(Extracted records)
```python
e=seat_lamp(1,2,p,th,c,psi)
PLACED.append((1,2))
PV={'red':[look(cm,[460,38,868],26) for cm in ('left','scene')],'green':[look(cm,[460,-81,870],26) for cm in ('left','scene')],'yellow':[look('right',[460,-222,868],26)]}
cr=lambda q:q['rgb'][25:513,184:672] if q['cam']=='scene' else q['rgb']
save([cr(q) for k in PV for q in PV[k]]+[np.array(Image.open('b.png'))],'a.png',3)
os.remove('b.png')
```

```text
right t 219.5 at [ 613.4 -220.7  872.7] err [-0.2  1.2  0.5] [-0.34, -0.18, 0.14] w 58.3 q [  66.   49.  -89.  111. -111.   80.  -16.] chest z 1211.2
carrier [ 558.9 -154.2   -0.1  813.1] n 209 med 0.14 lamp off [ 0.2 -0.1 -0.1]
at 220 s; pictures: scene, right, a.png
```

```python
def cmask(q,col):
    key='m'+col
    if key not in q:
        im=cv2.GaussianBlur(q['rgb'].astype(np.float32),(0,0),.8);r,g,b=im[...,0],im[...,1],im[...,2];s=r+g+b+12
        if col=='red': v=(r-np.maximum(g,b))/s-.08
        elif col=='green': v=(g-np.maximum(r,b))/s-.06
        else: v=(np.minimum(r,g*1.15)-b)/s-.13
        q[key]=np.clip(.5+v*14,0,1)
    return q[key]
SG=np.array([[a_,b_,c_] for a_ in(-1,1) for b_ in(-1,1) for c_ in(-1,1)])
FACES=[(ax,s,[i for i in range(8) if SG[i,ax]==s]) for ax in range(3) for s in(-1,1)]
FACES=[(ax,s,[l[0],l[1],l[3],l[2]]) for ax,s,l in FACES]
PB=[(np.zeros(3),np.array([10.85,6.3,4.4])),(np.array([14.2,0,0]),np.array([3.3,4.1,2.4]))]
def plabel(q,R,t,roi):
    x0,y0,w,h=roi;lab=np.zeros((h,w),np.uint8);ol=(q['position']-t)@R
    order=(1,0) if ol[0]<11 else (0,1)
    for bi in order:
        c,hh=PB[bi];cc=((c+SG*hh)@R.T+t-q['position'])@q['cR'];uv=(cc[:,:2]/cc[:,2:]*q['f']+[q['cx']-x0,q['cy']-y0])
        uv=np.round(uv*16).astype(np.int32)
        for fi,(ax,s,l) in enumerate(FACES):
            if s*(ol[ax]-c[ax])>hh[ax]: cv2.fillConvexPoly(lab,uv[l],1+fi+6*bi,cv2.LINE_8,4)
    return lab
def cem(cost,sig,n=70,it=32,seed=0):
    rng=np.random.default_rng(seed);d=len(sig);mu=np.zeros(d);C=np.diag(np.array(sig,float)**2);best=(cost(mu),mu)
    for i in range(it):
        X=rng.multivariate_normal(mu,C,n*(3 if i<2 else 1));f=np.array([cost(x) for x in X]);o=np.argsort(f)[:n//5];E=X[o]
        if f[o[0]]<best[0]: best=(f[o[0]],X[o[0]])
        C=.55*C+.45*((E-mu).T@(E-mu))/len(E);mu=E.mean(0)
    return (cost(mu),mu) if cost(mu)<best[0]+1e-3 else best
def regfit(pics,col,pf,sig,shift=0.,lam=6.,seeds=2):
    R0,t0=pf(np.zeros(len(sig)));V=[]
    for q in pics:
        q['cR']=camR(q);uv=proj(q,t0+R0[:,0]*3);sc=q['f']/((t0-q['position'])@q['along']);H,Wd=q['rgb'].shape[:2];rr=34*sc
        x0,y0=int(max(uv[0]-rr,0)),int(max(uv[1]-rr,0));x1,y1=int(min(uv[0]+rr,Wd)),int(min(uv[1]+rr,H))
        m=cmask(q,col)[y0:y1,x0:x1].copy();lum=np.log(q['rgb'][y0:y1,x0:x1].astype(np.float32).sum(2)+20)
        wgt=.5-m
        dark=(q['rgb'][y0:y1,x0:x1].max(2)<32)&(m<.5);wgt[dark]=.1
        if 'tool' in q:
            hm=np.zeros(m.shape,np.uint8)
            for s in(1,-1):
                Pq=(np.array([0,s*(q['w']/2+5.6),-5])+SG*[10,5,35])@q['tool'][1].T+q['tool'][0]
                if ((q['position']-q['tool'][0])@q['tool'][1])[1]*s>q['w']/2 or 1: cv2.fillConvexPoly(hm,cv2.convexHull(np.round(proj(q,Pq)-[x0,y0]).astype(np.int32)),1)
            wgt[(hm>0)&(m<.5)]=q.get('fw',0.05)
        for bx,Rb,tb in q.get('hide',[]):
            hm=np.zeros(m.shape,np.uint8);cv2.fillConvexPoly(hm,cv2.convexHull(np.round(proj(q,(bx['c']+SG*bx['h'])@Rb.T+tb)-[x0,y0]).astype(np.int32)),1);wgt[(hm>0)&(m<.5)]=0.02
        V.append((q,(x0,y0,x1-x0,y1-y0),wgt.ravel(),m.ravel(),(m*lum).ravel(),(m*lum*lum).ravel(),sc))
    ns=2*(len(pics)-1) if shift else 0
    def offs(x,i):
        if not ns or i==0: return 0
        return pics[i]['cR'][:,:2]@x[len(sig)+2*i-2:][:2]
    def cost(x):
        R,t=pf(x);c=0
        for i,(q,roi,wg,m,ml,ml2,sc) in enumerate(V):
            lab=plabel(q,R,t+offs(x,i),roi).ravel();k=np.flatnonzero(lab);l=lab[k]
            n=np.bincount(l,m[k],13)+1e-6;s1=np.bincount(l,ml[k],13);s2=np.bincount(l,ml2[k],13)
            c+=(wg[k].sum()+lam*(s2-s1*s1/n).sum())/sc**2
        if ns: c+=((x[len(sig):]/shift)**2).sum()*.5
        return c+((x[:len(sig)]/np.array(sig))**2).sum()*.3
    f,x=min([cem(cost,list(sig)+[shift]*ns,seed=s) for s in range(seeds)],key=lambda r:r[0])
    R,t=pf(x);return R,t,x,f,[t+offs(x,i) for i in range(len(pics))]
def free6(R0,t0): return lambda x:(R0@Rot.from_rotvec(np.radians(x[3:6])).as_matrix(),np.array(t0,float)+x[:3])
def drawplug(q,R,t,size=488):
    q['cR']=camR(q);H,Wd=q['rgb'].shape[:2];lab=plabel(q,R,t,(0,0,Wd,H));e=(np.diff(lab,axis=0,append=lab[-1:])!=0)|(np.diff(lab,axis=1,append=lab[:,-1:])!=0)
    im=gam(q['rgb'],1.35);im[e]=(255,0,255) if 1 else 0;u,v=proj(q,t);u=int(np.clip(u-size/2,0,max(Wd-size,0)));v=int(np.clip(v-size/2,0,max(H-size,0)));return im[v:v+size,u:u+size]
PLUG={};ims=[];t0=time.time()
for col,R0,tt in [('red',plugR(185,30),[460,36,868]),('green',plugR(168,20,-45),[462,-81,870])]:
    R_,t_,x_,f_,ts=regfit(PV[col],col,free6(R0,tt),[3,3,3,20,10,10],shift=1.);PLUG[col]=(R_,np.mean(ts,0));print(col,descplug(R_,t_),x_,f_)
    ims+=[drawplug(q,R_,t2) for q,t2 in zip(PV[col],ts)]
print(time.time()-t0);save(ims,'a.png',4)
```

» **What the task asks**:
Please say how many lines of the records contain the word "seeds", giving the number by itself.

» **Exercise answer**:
2